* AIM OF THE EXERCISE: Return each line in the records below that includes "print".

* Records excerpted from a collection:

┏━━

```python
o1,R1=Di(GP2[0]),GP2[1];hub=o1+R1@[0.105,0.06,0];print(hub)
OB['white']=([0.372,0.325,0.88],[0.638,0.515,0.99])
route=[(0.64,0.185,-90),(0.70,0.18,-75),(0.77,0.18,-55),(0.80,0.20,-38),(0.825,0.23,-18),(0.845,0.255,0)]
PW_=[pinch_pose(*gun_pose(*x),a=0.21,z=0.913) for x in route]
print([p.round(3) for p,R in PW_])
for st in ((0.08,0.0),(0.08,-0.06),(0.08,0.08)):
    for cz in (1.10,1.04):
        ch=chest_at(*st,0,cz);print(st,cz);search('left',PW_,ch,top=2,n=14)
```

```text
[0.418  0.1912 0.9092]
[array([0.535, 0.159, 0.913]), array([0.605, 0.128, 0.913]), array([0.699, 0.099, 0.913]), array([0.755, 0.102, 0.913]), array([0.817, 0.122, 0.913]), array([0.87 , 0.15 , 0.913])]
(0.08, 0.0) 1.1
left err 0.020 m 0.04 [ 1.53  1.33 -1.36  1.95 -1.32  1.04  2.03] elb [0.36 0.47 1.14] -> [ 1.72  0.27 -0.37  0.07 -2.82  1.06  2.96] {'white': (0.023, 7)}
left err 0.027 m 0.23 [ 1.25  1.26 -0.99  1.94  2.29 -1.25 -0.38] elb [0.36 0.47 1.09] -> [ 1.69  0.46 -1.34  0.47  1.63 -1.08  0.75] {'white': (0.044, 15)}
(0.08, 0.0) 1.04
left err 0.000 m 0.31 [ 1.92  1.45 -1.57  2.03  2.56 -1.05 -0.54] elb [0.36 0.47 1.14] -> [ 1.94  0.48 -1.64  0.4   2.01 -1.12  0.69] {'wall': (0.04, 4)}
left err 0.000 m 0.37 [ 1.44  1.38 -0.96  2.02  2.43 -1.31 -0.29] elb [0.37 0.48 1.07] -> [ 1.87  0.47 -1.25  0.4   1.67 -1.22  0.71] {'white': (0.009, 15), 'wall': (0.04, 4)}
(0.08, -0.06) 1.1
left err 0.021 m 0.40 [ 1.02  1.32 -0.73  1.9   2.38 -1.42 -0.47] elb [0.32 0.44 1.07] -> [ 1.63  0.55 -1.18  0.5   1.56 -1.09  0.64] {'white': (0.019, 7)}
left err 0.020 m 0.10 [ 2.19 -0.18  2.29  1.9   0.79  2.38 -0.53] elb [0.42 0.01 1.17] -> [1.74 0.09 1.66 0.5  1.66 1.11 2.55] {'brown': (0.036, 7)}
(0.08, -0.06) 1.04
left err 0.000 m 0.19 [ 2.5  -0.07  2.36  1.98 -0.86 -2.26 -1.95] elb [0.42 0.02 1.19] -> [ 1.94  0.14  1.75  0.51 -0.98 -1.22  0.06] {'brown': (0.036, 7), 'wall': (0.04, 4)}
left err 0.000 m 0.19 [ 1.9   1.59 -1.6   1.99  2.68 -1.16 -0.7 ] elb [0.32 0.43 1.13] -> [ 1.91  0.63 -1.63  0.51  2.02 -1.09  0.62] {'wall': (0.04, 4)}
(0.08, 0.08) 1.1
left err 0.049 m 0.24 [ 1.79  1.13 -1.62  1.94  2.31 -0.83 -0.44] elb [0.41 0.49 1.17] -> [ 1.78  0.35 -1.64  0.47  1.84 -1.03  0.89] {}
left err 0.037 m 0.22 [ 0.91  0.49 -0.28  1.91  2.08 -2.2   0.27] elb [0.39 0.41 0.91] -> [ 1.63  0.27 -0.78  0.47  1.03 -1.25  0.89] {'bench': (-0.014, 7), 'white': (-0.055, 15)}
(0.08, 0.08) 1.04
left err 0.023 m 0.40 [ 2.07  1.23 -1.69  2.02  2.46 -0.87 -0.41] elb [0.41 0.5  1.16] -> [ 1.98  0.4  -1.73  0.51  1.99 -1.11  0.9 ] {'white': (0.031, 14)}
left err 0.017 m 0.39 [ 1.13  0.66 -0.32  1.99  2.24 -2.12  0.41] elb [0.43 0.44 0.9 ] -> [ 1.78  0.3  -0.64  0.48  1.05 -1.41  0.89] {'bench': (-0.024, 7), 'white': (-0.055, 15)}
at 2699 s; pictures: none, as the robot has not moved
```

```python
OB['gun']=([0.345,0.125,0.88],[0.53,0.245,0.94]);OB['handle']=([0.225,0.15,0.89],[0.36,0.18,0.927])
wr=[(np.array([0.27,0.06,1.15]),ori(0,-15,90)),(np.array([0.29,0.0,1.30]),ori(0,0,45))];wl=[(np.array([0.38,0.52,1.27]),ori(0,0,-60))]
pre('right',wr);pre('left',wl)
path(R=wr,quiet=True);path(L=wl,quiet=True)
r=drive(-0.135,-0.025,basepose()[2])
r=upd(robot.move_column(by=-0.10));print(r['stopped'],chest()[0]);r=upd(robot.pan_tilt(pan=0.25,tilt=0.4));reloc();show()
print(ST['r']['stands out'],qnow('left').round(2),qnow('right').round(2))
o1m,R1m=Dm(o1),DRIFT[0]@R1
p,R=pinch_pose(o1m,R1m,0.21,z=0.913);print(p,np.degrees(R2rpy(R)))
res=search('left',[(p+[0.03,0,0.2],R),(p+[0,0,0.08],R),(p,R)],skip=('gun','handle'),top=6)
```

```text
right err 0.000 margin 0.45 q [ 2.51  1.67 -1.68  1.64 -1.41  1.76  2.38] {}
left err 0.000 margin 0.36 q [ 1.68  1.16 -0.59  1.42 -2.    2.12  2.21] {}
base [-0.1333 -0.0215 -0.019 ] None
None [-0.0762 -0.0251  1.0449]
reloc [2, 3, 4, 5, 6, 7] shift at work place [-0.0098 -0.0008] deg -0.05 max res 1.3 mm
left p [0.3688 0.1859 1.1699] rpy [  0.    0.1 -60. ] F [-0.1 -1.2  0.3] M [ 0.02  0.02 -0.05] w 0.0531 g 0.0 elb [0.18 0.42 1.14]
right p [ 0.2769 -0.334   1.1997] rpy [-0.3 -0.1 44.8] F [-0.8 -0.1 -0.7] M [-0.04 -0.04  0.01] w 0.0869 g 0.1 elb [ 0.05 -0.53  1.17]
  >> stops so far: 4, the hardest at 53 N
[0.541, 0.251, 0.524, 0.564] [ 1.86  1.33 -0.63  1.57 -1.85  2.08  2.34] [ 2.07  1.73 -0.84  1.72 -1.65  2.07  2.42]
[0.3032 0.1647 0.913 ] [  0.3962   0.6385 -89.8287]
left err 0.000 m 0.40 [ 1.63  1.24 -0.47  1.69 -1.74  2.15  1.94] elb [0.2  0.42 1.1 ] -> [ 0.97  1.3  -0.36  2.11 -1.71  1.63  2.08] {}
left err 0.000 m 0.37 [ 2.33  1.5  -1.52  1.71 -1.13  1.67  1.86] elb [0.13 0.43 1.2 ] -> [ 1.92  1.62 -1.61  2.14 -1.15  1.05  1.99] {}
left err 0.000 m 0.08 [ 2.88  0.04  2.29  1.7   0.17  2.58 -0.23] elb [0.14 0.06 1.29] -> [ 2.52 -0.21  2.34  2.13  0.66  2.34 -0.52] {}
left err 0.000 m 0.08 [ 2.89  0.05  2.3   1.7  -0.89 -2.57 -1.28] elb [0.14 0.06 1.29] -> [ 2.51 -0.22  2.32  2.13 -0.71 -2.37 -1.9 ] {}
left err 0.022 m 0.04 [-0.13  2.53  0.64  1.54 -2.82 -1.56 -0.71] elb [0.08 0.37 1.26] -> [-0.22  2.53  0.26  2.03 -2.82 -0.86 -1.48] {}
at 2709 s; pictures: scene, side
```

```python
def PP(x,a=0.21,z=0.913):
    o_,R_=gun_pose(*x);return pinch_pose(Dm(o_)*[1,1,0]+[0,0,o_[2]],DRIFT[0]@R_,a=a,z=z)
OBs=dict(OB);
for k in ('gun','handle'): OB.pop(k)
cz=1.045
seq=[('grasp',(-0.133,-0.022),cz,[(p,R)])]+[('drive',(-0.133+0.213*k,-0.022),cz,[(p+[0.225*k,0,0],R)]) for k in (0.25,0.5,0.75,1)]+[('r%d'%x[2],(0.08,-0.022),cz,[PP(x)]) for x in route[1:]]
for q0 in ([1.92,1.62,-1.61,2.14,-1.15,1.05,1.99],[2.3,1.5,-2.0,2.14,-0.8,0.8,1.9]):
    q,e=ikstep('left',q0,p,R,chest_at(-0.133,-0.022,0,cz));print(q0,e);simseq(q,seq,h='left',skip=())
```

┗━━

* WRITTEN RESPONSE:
o1,R1=Di(GP2[0]),GP2[1];hub=o1+R1@[0.105,0.06,0];print(hub)
print([p.round(3) for p,R in PW_])
        ch=chest_at(*st,0,cz);print(st,cz);search('left',PW_,ch,top=2,n=14)
r=upd(robot.move_column(by=-0.10));print(r['stopped'],chest()[0]);r=upd(robot.pan_tilt(pan=0.25,tilt=0.4));reloc();show()
print(ST['r']['stands out'],qnow('left').round(2),qnow('right').round(2))
p,R=pinch_pose(o1m,R1m,0.21,z=0.913);print(p,np.degrees(R2rpy(R)))
    q,e=ikstep('left',q0,p,R,chest_at(-0.133,-0.022,0,cz));print(q0,e);simseq(q,seq,h='left',skip=())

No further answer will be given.